It's to do with using SVN externals in GIT, so hold on to your chairs.

I have looked at the following topics only to find that no one has the exact same setup as I have.

Now my setup is really not that complicated, but I can't work out a way to get it working the way I need it. I have:

  • Project1
    • Core
    • Libs

I then have in my main project

  • MainProject
    • MainFolder
      • file.cs
      • file1.cs
      • file2.cs
      • Core (external of Project1)
    • Libs (external of Project1)

Obviously this is fine on SVN, as you can use externals, but with sub-modules, you can only create them pointing to the root of the repository, which in this case doesn't quite work for me, since I have both Core and Libs on the same repository. Moving them out isn't an option at this point, since we're still in the migration process, and I need to keep constantly syncing them.
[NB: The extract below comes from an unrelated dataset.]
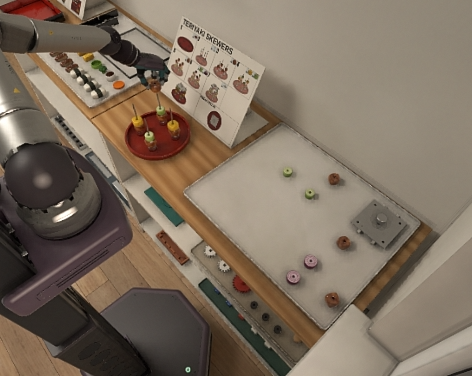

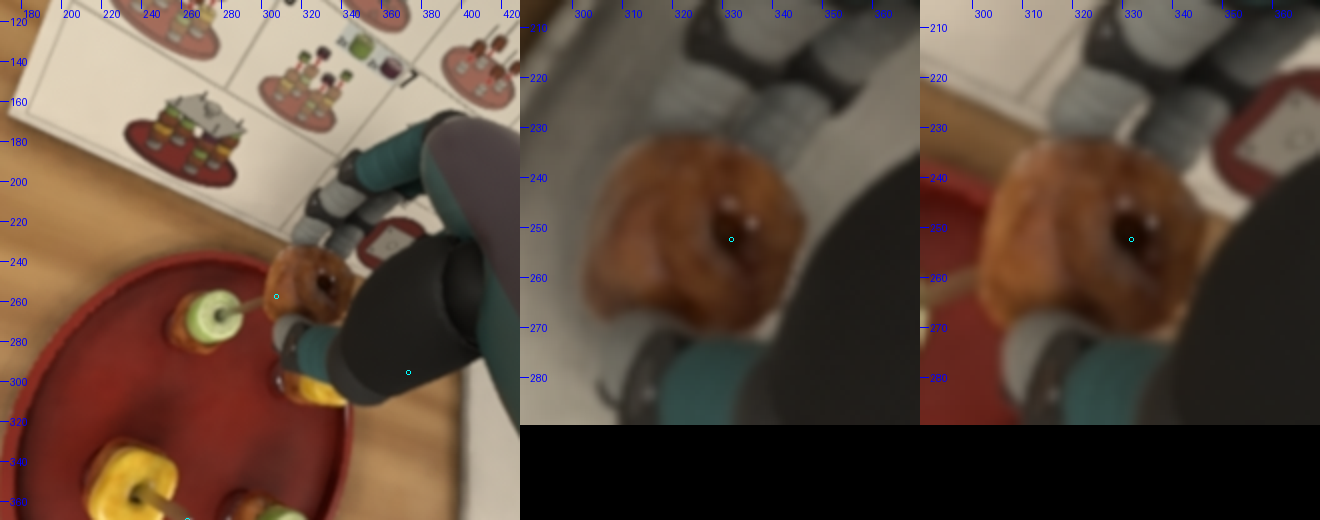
I then thought I could just go and use symlinks (notice I'm on a windows environment), as this way I would be able to checkout my Project1 repository at the same level as my MainProject, and via symlinks make sure my project still thinks everything is where it should.

This magically worked, however, upon doing git status I now noticed Project1 was marked as Untracked files, and by committing this and pushing, and checking out again, my symlink was gone, and I now had a hard copy of my Project1 repository copied into MainProject.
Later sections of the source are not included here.